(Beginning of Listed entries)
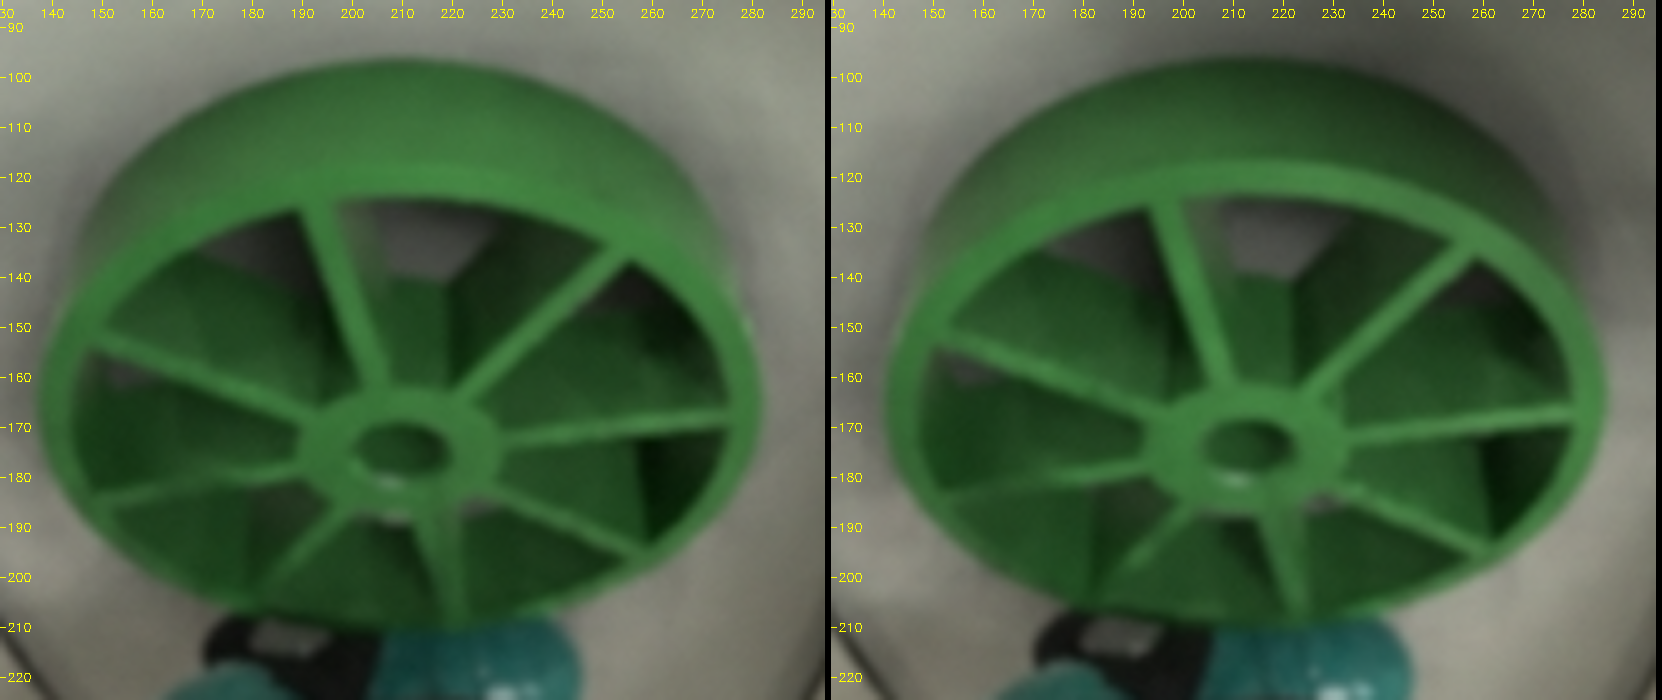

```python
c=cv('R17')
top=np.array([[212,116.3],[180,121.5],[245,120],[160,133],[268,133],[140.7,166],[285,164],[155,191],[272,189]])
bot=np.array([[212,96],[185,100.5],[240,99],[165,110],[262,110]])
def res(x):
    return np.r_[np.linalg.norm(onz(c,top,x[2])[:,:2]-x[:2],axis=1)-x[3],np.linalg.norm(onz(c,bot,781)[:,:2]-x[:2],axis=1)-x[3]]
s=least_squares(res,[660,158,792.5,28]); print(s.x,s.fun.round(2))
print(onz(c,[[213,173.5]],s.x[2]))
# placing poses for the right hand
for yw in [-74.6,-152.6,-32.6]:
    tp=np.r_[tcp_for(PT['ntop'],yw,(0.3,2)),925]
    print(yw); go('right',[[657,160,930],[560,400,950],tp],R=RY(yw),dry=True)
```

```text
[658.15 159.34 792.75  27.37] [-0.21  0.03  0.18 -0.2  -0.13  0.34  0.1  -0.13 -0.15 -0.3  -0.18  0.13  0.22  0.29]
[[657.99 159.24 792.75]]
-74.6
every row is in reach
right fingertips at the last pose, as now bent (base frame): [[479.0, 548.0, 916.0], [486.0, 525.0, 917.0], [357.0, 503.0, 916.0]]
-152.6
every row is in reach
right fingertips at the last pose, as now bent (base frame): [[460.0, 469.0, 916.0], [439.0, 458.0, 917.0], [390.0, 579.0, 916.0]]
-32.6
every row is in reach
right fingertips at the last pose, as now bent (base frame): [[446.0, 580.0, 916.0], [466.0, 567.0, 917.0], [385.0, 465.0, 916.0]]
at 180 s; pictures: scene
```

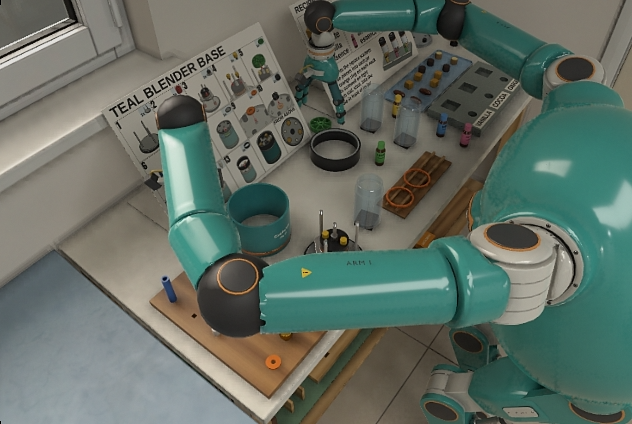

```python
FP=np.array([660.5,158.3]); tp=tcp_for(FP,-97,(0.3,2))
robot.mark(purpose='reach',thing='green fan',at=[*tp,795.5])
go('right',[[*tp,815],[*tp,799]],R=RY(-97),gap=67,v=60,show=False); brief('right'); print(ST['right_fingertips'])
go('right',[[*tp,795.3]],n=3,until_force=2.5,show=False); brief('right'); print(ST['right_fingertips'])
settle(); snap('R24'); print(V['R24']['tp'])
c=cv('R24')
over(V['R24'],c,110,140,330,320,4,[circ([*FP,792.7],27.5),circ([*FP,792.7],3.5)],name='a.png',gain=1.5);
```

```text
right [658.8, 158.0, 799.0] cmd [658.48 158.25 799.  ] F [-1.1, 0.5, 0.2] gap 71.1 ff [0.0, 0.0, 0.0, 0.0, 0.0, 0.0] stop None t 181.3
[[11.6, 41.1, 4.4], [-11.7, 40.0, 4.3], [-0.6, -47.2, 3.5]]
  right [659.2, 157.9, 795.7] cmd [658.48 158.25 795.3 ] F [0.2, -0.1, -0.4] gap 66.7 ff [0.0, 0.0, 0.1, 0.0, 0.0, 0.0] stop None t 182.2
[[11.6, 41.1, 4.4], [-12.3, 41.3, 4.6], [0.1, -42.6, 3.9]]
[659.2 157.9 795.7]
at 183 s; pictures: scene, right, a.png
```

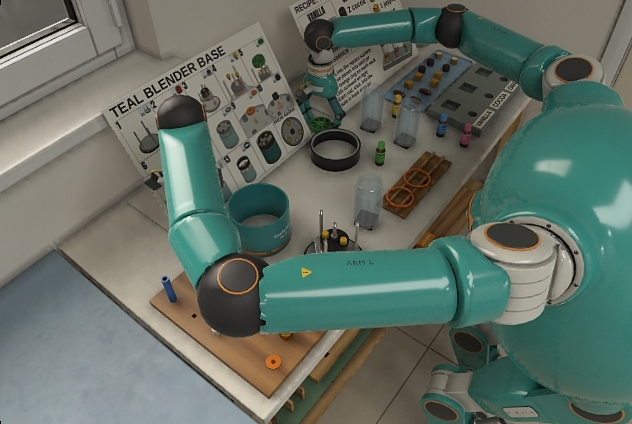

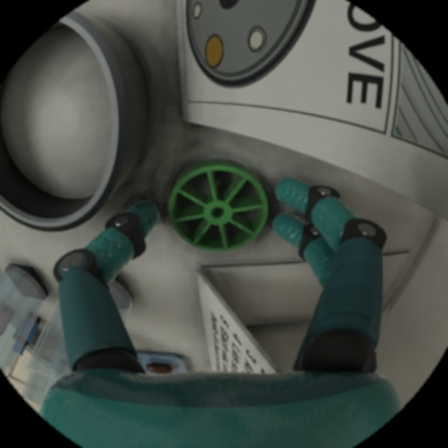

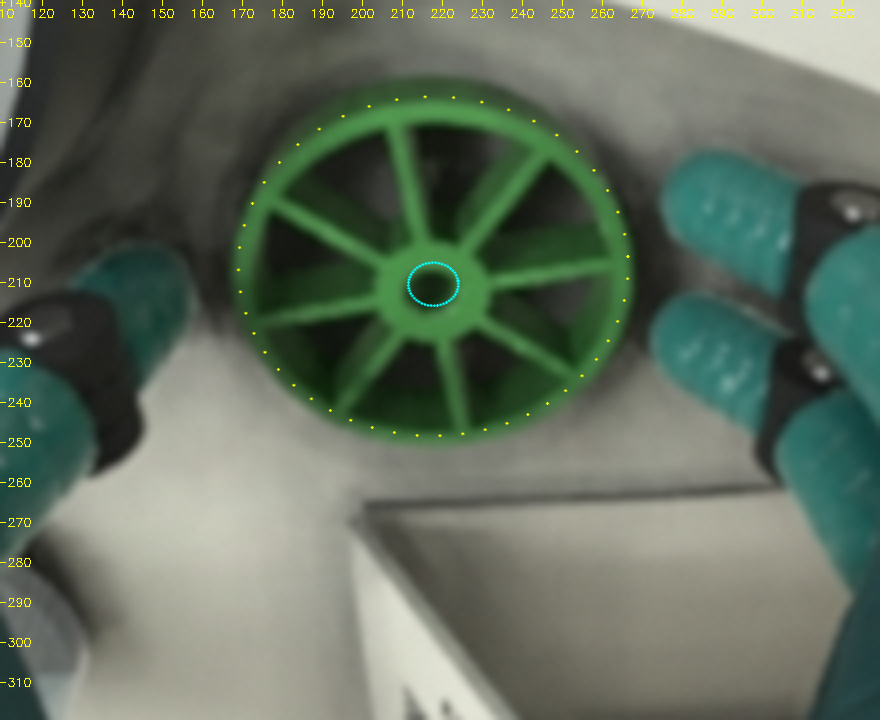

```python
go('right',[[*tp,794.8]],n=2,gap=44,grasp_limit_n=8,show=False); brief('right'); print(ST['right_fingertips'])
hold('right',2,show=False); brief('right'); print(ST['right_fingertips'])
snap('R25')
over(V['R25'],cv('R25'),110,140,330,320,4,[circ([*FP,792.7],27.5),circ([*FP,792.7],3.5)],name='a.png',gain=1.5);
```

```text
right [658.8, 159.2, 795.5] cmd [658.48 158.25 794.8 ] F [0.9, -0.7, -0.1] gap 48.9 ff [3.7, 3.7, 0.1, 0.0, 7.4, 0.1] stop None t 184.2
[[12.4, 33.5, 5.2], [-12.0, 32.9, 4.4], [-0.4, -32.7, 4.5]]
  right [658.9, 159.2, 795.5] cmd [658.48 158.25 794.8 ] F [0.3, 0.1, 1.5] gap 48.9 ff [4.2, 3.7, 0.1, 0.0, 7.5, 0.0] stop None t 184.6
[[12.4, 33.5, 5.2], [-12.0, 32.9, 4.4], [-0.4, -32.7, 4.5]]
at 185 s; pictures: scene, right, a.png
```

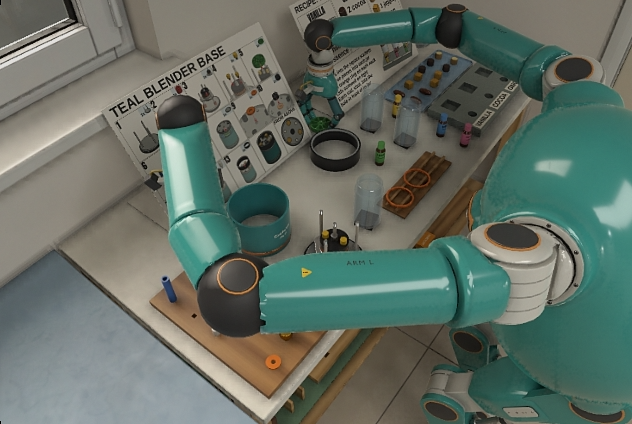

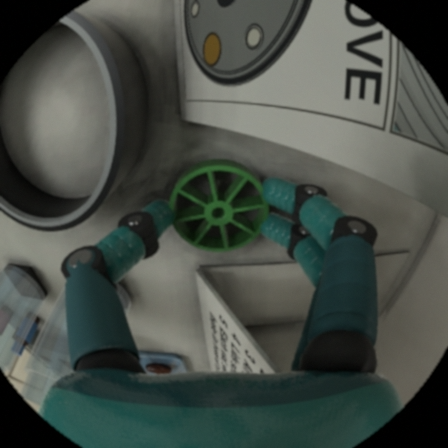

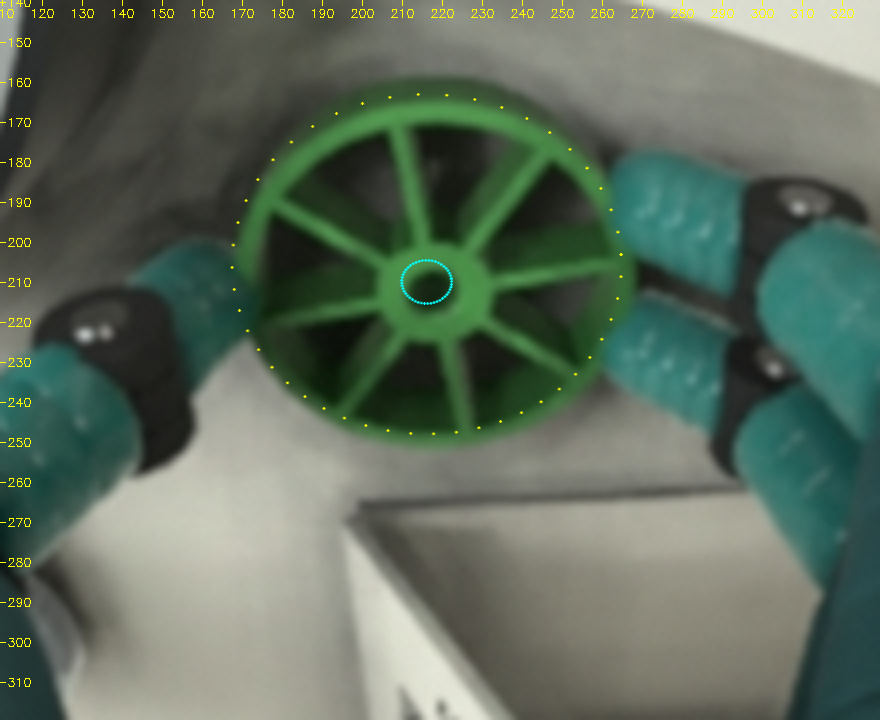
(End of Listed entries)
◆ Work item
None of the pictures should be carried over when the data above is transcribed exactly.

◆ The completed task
```python
c=cv('R17')
top=np.array([[212,116.3],[180,121.5],[245,120],[160,133],[268,133],[140.7,166],[285,164],[155,191],[272,189]])
bot=np.array([[212,96],[185,100.5],[240,99],[165,110],[262,110]])
def res(x):
    return np.r_[np.linalg.norm(onz(c,top,x[2])[:,:2]-x[:2],axis=1)-x[3],np.linalg.norm(onz(c,bot,781)[:,:2]-x[:2],axis=1)-x[3]]
s=least_squares(res,[660,158,792.5,28]); print(s.x,s.fun.round(2))
print(onz(c,[[213,173.5]],s.x[2]))
# placing poses for the right hand
for yw in [-74.6,-152.6,-32.6]:
    tp=np.r_[tcp_for(PT['ntop'],yw,(0.3,2)),925]
    print(yw); go('right',[[657,160,930],[560,400,950],tp],R=RY(yw),dry=True)
```

```text
[658.15 159.34 792.75  27.37] [-0.21  0.03  0.18 -0.2  -0.13  0.34  0.1  -0.13 -0.15 -0.3  -0.18  0.13  0.22  0.29]
[[657.99 159.24 792.75]]
-74.6
every row is in reach
right fingertips at the last pose, as now bent (base frame): [[479.0, 548.0, 916.0], [486.0, 525.0, 917.0], [357.0, 503.0, 916.0]]
-152.6
every row is in reach
right fingertips at the last pose, as now bent (base frame): [[460.0, 469.0, 916.0], [439.0, 458.0, 917.0], [390.0, 579.0, 916.0]]
-32.6
every row is in reach
right fingertips at the last pose, as now bent (base frame): [[446.0, 580.0, 916.0], [466.0, 567.0, 917.0], [385.0, 465.0, 916.0]]
at 180 s; pictures: scene
```


```python
FP=np.array([660.5,158.3]); tp=tcp_for(FP,-97,(0.3,2))
robot.mark(purpose='reach',thing='green fan',at=[*tp,795.5])
go('right',[[*tp,815],[*tp,799]],R=RY(-97),gap=67,v=60,show=False); brief('right'); print(ST['right_fingertips'])
go('right',[[*tp,795.3]],n=3,until_force=2.5,show=False); brief('right'); print(ST['right_fingertips'])
settle(); snap('R24'); print(V['R24']['tp'])
c=cv('R24')
over(V['R24'],c,110,140,330,320,4,[circ([*FP,792.7],27.5),circ([*FP,792.7],3.5)],name='a.png',gain=1.5);
```

```text
right [658.8, 158.0, 799.0] cmd [658.48 158.25 799.  ] F [-1.1, 0.5, 0.2] gap 71.1 ff [0.0, 0.0, 0.0, 0.0, 0.0, 0.0] stop None t 181.3
[[11.6, 41.1, 4.4], [-11.7, 40.0, 4.3], [-0.6, -47.2, 3.5]]
  right [659.2, 157.9, 795.7] cmd [658.48 158.25 795.3 ] F [0.2, -0.1, -0.4] gap 66.7 ff [0.0, 0.0, 0.1, 0.0, 0.0, 0.0] stop None t 182.2
[[11.6, 41.1, 4.4], [-12.3, 41.3, 4.6], [0.1, -42.6, 3.9]]
[659.2 157.9 795.7]
at 183 s; pictures: scene, right, a.png
```




```python
go('right',[[*tp,794.8]],n=2,gap=44,grasp_limit_n=8,show=False); brief('right'); print(ST['right_fingertips'])
hold('right',2,show=False); brief('right'); print(ST['right_fingertips'])
snap('R25')
over(V['R25'],cv('R25'),110,140,330,320,4,[circ([*FP,792.7],27.5),circ([*FP,792.7],3.5)],name='a.png',gain=1.5);
```

```text
right [658.8, 159.2, 795.5] cmd [658.48 158.25 794.8 ] F [0.9, -0.7, -0.1] gap 48.9 ff [3.7, 3.7, 0.1, 0.0, 7.4, 0.1] stop None t 184.2
[[12.4, 33.5, 5.2], [-12.0, 32.9, 4.4], [-0.4, -32.7, 4.5]]
  right [658.9, 159.2, 795.5] cmd [658.48 158.25 794.8 ] F [0.3, 0.1, 1.5] gap 48.9 ff [4.2, 3.7, 0.1, 0.0, 7.5, 0.0] stop None t 184.6
[[12.4, 33.5, 5.2], [-12.0, 32.9, 4.4], [-0.4, -32.7, 4.5]]
at 185 s; pictures: scene, right, a.png
```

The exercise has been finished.